The most optimal three-dimensional protein structure was obtained from the Iterative Threading ASSEmbly Refinement (I-TASSER) server, which generated five predicted models that were evaluated based on their C-scores. Among these, model-1, having the lowest C-score (1.59), was selected and further refined, yielding a 3D-refine score of 37,759.1. The refined model exhibited an estimated Template Modeling score (TM-score) of 0.94 ± 0.05 and a Root-Mean-Square Deviation (RMSD) of 2.5 ± 1.9 Å (Fig. 3). Prior to refinement, the Ramachandran plot showed residues distributed across favorable, allowed, and disallowed regions; however, after refinement, 87.21% of residues were located in the favorable region, 10.24% in the allowed region, and only 2.55% in the disallowed region (Fig. 3A). In addition, the crude model displayed a Z-score of −7.02, indicating acceptable overall structural quality (Fig. 3B).

images

Figure 2: GC-MS chromatogram showing the frequency and intensity of compounds identified in Coleus forskohlii.

images

Figure 3: Validation of the 3D 8BH6 protein structure. (A) Ramachandran plot showing residues in favored, allowed, and disallowed regions. (B) ProSA-web Z-score of the refined 8BH6 model.

3.4.2 Active Sites Searching

The Computed Atlas of Surface Topography of proteins (CASTp) server was utilized to identify the active sites within the protein.
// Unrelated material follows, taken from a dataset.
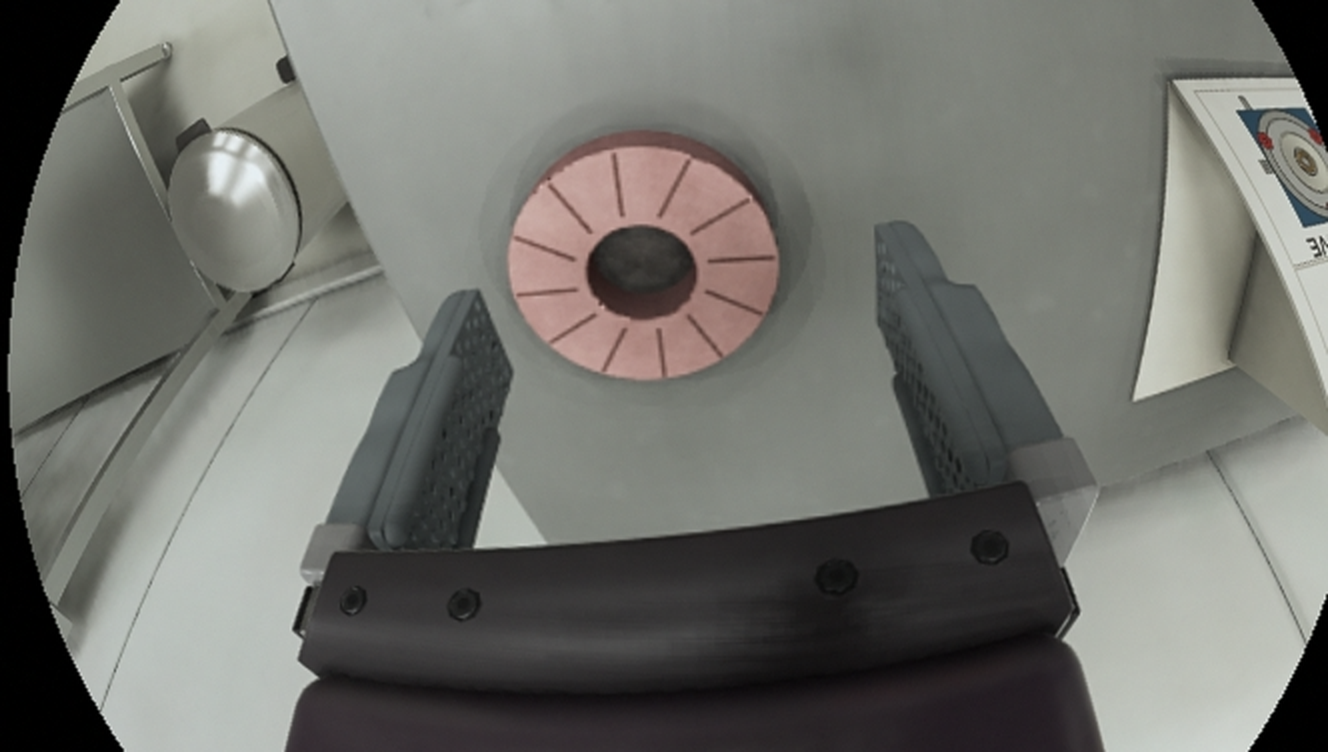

The active site of a protein facilitates binding with a chemical substrate, leading to a catalyzed reaction. The stabilization of reaction intermediates occurs at a binding site, which is a specific location on a protein or nucleic acid capable of recognizing a ligand and forming a strong binding interaction with the protein. In this study, CASTp identified 400 active pockets in the 8bh6 structure. Among them, three pockets were selected based on their surface area, and the corresponding amino acid residues were mapped and visualized in Fig. 4. In the process of molecular docking simulation, the binding sites were documented to construct a receptor grid with an angstrom (Å) dimension of X = 38.3066, Y = 42.3265, and Z = 44.1188.

images

Figure 4: Active and binding sites of 8BH6 protein. The selected pockets are represented as colored spheres (red, blue, and green, respectively), indicating their respective binding site positions.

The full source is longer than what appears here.